Maidne keluar membawa bendera. Inilah bendera kemenangan mereka. Kelompok Hobe bergegas pergi diam-diam. Wajah mereka sangat ceria.

“Kita tancapkan bendera kemenangan ini di lapangan utama,” instruksi Ratni.

Mereka berlarian menuju lapangan.

“Sampai!” Hobe gembira melihat lapangan di depan mata.

Namun…

“Ciat! Ciat!” tiba-tiba mereka diserang.

Pasukan Sanca Membelit sudah menghadang mereka dengan seragam hijau mereka yang menyala. Hobe dan kawan-kawan menggigil ketakutan. Ratni sudah maju menyerang.
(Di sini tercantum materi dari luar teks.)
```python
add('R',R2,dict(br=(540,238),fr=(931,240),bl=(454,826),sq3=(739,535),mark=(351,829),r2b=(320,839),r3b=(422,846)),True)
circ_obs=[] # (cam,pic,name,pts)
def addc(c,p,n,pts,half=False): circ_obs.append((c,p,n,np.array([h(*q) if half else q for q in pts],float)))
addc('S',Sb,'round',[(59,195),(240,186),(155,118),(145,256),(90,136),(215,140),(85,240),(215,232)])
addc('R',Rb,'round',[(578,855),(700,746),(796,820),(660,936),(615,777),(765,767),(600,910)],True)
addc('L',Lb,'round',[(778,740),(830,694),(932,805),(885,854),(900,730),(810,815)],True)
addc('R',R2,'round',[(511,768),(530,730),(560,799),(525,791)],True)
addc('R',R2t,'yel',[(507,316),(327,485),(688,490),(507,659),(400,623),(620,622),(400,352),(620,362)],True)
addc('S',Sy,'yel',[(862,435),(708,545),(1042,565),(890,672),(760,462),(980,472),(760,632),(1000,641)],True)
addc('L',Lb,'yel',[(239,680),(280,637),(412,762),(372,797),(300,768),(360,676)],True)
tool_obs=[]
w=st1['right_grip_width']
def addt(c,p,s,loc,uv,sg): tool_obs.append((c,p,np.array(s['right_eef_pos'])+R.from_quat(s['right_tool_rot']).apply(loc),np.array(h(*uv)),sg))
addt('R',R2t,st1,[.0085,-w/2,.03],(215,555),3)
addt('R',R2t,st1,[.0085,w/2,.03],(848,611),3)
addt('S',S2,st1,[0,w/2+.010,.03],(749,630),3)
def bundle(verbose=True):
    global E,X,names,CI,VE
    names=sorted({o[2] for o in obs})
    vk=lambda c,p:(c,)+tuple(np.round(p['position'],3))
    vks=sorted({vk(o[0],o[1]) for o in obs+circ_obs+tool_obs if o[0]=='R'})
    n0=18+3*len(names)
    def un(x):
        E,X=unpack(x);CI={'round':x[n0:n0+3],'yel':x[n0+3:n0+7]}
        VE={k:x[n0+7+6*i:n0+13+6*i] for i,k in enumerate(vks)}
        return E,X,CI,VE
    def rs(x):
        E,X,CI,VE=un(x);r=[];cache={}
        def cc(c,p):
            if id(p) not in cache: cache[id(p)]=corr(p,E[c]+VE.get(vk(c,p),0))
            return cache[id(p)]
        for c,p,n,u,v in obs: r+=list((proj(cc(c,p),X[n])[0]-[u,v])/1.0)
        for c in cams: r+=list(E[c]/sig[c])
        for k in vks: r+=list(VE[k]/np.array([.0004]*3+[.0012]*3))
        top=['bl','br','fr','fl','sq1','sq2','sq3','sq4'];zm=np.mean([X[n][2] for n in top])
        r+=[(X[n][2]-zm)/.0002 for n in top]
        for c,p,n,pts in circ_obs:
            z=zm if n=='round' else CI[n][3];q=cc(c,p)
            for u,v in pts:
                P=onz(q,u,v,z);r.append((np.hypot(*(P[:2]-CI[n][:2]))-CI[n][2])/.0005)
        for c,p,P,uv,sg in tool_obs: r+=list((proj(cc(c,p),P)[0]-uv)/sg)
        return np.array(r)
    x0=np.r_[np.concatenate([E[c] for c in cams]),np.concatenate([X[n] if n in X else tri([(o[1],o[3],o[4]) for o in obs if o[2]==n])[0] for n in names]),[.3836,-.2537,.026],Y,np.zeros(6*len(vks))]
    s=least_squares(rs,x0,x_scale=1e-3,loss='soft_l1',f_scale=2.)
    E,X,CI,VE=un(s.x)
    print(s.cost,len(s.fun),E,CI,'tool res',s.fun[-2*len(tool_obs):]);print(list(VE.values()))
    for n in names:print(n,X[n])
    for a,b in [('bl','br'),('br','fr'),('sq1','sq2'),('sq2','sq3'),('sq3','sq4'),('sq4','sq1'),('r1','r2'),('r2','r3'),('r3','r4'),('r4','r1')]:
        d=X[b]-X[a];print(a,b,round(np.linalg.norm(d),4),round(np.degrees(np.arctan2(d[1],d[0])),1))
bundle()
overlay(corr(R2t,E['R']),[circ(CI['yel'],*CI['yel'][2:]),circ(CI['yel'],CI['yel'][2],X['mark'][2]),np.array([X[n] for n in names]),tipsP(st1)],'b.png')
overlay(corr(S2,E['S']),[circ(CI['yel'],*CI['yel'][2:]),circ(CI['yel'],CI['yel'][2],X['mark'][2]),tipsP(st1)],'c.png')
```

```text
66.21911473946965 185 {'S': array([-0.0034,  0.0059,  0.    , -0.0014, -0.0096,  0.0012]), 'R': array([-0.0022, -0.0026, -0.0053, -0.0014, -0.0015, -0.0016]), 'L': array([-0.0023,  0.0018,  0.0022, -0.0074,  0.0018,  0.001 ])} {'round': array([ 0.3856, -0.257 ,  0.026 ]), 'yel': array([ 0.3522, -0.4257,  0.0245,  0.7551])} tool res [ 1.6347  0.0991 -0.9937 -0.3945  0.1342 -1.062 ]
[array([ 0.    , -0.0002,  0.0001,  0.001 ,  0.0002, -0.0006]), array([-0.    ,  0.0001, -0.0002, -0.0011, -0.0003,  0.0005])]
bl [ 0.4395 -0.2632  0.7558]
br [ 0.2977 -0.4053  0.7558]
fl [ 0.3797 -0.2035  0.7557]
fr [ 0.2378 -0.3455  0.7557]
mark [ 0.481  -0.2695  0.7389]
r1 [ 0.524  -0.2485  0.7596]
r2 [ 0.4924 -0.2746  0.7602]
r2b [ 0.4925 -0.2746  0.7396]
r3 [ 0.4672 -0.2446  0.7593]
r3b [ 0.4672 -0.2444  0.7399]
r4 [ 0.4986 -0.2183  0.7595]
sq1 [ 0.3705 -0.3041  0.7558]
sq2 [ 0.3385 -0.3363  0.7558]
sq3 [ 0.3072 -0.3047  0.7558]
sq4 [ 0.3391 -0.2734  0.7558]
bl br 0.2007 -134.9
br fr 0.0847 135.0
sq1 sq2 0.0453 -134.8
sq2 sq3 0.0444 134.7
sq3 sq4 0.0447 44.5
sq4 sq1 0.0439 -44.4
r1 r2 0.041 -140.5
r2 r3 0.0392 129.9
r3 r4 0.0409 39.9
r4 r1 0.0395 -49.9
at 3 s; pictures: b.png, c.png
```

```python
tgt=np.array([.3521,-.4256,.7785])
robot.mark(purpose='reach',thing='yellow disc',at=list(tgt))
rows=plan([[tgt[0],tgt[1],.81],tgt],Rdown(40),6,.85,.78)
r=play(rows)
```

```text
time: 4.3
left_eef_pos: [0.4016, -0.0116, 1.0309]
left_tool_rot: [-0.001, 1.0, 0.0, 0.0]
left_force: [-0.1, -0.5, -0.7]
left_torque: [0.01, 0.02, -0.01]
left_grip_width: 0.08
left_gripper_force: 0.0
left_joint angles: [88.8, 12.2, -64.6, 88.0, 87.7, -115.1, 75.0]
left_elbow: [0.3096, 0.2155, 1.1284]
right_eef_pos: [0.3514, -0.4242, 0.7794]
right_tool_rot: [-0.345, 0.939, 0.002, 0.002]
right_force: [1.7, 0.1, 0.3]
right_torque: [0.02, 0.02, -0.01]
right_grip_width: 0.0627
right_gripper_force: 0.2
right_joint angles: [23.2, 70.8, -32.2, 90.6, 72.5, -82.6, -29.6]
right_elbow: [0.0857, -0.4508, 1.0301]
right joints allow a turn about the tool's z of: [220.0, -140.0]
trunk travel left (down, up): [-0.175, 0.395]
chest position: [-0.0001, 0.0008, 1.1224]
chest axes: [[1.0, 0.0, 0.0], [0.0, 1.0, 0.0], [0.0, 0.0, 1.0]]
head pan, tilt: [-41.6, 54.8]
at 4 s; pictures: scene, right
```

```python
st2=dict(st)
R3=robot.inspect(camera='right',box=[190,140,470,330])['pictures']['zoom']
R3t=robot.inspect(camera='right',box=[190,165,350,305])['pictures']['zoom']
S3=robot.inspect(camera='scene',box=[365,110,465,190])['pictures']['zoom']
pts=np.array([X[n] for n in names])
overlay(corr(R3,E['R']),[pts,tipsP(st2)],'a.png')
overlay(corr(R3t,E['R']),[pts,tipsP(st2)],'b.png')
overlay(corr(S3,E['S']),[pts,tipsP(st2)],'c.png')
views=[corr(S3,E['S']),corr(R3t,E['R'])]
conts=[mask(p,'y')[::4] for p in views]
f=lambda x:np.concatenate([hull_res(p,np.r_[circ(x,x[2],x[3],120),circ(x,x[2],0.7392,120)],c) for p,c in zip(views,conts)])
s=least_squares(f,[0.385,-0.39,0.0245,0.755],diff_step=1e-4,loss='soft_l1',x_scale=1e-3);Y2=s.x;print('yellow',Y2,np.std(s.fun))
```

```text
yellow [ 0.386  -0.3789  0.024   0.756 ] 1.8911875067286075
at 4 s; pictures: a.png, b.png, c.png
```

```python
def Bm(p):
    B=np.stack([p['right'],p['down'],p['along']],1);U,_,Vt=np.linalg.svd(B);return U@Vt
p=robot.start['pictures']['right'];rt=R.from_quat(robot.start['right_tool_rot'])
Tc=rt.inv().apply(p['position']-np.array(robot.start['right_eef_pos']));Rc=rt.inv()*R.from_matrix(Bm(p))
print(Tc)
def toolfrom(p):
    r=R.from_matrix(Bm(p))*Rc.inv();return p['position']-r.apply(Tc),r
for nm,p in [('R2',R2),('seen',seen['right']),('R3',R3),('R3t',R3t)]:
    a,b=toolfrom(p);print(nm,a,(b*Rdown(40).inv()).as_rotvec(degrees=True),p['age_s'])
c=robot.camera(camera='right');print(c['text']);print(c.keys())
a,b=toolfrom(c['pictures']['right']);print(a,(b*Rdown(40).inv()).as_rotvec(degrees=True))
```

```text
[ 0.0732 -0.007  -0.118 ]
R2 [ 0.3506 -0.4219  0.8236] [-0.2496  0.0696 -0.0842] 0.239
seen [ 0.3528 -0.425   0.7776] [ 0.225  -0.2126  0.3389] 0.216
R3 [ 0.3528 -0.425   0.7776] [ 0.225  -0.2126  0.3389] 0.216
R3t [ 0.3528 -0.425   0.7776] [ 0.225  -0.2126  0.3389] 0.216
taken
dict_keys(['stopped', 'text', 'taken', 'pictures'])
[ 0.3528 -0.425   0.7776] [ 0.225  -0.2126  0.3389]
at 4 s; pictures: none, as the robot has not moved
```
Yah, berkelahi lagi deh. Tentu saja pasukan Hobe dan kawan-kawan kalah.

Dalam sekejap bendera itu beralih tangan. Wajah mereka makin babak belur.

Bendera ditancapkan oleh pasukan Sanca Membelit dengan bangga.

“Hua.. hua… curang!” Hobe meraung-raung.

Begitu juga Pugu, Tudne dan Ratni bersedih. Maidne yang kelihatan tenang.

“Gong.. gong.. gong..,” bunyi gong dipukul tiga kali.

Semua peserta kembali berkumpul. Pasukan Sanca Membelit terlihat gembira.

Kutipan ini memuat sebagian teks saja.